Bien des efforts restent à fournir pour ne faire de la maternité
qu'un acte de joie. Jusqu'à présent trop de femmes meurent encore,
de par le monde, en donnant la vie. Et ce n'est pas le cas du Sénégal
qui vient égayer le tableau. Une situation sur laquelle le 4e congrès
annuel des gynécologues sénégalais va se pencher.
Alors que dans les pays les plus avancés, on redouble de moyens
pour réduire la douleur des futures mamans au moment de l'accouchement,
en Afrique quelque 450 à 2 000 femmes sur 100 000 continuent de
mourir en donnant la vie.
Les chiffres frôlent l'insolence : à population égale (10 millions
d'habitants), 2 000 gynécologues sont recensés en Grèce, contre
75 au Sénégal. Dans les pays en développement, 1 600 femmes meurent
chaque jour en accouchant, alors que 380 ventres s'arrondissent
à la minute. Toujours dans le même laps de temps, une femme décède.
La liste serait encore longue pour qui oserait la regarder en face.
Dès lors, il n'est pas surprenant que la mortalité maternelle soit
la cause de décès la plus importante chez les femmes en âge de procréer.
Ceci explique d'ailleurs l'inscription de la mortalité maternelle
sur l'agenda politique. Il faut entendre par-là le décès des femmes
pendant la grossesse, au moment de l'accouchement, ou pendant les
six semaines suivant la naissance du bébé.
Déjà en 1989, elle figurait parmi les priorités du gouvernement
dans sa Déclaration de politique de santé. De même, il paraissait
naturel que les premiers concernés, à savoir les gynécologues, réagissent.
En 1988 est ainsi fondée l'Association sénégalaise des gynécologues
obstétriciens (Asgo), qui compte aujourd'hui soixante-quinze membres.
En somme tout ce que le Sénégal compte comme gynéco. Car il n'en
existe pas plus et tous sont automatiquement considérés comme membre
de l'association.
La réalité a une fâcheuse tendance à dépasser la fiction à l'heure
de ce troisième millénaire...
En préparation de son quatrième congrès annuel, qui se tiendra les
5 et 6 décembre prochains, l'Asgo appelle donc à une mobilisation
des pouvoirs publics, des partenaires sociaux et des 10 millions
de pères et mères, potentiels ou réels, qui peuplent le Sénégal.
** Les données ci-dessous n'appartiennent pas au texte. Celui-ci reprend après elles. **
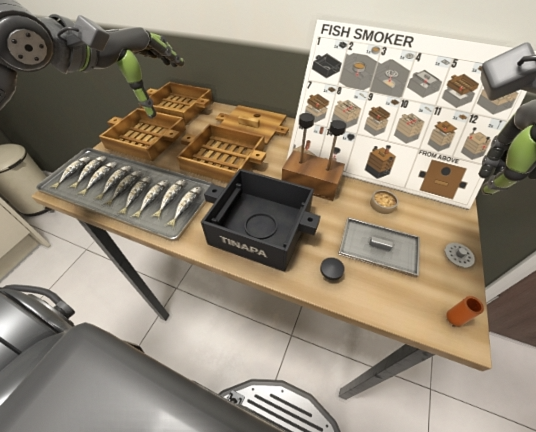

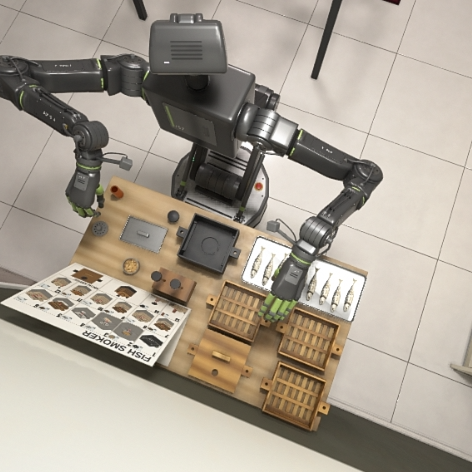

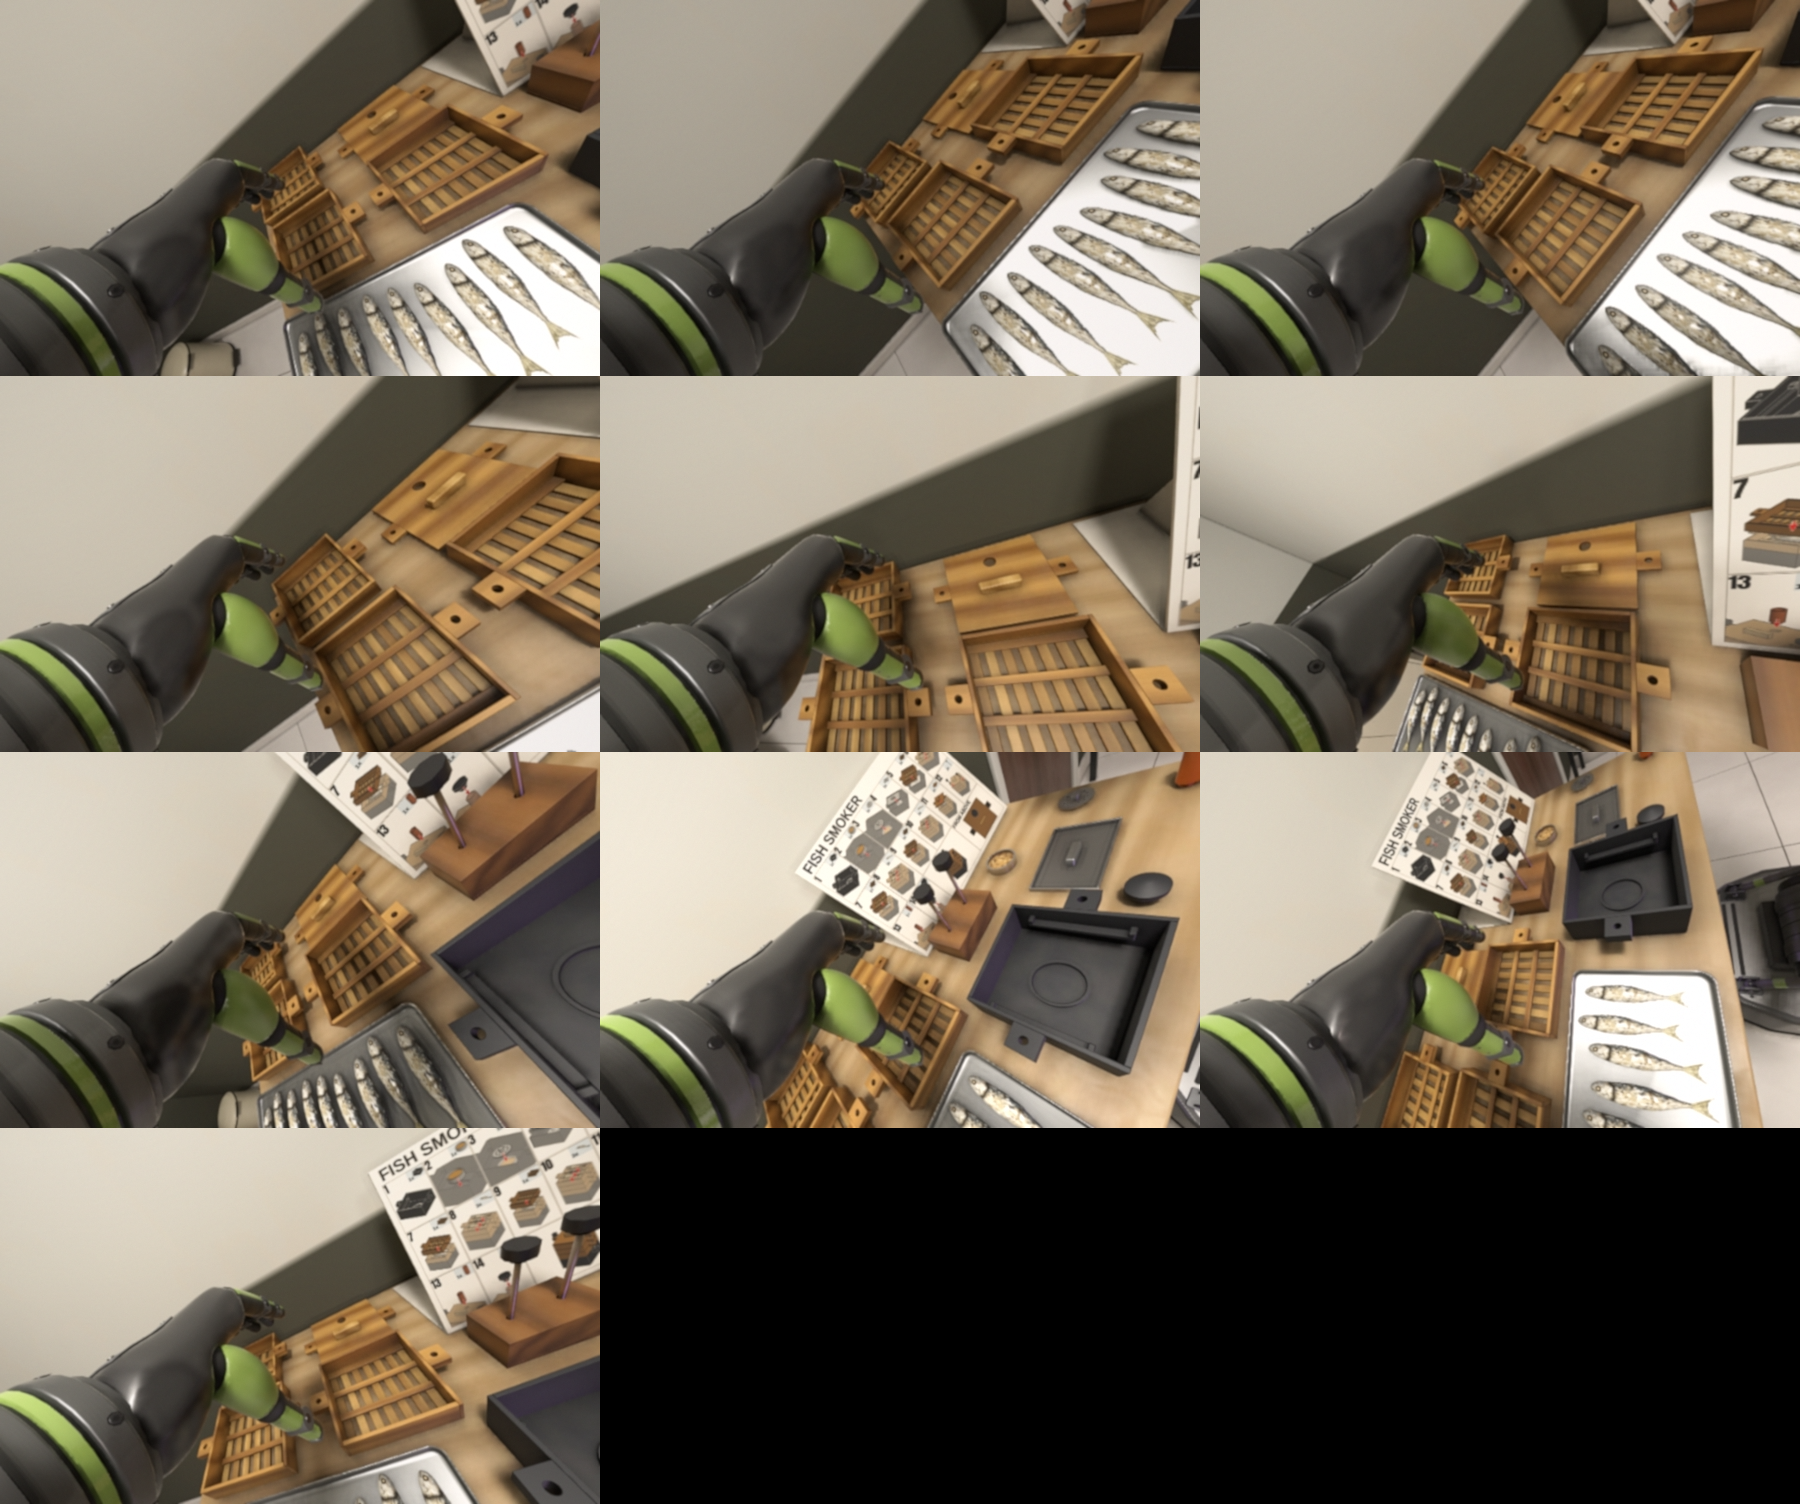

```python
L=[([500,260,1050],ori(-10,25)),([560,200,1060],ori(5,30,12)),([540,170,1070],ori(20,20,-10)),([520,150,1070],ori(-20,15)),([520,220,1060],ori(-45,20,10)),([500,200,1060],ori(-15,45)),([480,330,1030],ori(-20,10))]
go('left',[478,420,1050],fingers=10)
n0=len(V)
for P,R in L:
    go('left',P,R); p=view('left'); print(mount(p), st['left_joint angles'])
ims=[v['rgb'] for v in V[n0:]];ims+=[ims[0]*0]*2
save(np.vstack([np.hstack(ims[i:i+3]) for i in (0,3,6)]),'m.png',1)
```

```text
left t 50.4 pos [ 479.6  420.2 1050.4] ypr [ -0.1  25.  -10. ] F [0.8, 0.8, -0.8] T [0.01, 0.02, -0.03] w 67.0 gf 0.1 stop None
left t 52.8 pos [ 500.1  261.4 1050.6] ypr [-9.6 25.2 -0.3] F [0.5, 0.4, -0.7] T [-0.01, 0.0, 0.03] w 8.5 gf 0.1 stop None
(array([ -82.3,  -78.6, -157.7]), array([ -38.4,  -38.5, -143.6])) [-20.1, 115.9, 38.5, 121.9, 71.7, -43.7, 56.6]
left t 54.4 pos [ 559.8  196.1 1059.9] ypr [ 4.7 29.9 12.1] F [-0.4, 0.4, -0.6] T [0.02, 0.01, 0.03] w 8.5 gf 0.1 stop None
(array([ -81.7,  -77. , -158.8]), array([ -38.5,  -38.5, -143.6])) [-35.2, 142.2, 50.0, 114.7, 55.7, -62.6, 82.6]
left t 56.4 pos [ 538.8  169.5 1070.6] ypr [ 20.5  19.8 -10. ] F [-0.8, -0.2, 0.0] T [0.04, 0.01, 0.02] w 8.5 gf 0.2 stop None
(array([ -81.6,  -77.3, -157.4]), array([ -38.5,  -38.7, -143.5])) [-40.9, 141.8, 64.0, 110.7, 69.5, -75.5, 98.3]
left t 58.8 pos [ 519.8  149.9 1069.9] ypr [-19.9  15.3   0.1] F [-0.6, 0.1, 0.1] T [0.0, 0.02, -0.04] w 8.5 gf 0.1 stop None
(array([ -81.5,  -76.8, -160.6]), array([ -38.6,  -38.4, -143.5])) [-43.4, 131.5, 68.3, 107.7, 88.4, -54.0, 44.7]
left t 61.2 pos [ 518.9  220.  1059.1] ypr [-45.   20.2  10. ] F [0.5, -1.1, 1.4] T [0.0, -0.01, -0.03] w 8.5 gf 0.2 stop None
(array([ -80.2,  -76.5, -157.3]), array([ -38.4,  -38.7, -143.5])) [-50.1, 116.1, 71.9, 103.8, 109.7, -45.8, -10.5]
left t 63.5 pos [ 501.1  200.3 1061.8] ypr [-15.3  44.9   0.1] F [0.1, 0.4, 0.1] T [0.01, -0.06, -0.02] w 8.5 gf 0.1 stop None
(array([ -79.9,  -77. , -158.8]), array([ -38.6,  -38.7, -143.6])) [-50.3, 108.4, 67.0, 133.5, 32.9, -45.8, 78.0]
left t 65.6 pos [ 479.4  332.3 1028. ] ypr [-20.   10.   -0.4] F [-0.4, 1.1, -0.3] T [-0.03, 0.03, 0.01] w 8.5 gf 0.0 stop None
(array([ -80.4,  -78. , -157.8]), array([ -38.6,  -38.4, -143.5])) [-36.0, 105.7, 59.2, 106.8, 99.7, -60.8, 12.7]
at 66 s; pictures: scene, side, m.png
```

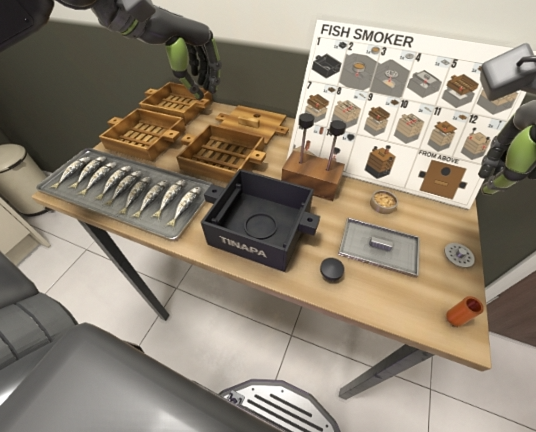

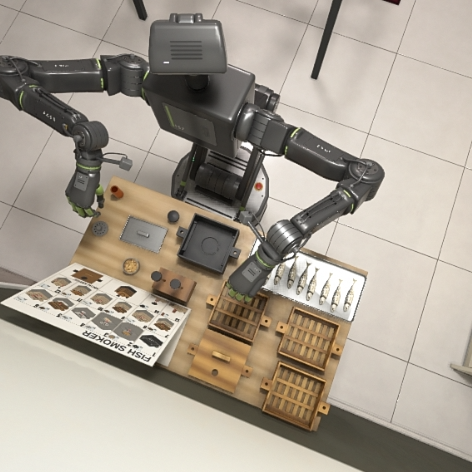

Cinq sessions et deux tables rondes sont prévues, en présence du
Docteur Issa Mbaye Samb, Ministre de la Santé et de la Prévention,
de tous les médecins de cette spécialité ou en formation et des
sages femmes d'état. La mortalité maternelle sera le thème principal
de la manifestation.
Les gynécologues veulent aussi sensibiliser les populations sur
le dépistage des cancers les plus fréquents, la gestion des services
en santé de la reproduction et les techniques de soins obstétricaux
et néonataux d'urgence (Sonu). Le docteur Rose Wardini Hachem, présidente
de l'Asgo, résume les objectifs de son association en ces termes
: "Promouvoir la santé maternelle et infantile, renforcer la collaboration
entre les gynécologues et veiller à la formation continue des praticiens."
Et lutter contre certaines aberrations, serait-on tenter d'ajouter.
Tous les hôpitaux régionaux ne bénéficient pas de la présence d'un
gynécologue dans leurs services. Les praticiens envoyés dans les
régions demandent vite leur mutation sur Dakar. Certains n'hésitent
pas à démissionner, les salaires n'étant pas une source de motivation
suffisante. Le constat est sans appel : 90 % des gynécologues exercent
à Dakar.
La mauvaise répartition matérielle est tout aussi flagrante. Le
manque de personnel, de moyens financiers et techniques appropriés
se font ressentir au fur et à mesure qu'on s'éloigne de l'Hôpital
central. Mais ces difficultés économiques et institutionnelles seraient
contournables si elles n'étaient accompagnées d'une des plus grosses
entraves au développement : l'ignorance. Le docteur Jean-Charles
Morreau, secrétaire général de l'Asgo, a rappelé avec amertume ce
fléau nommé "Pam" : "Non, je ne parle pas du Programme alimentaire
mondial, mais bien de ces trois éléments dont nous souffrons trop
en Afrique : pauvreté, analphabétisme et malnutrition."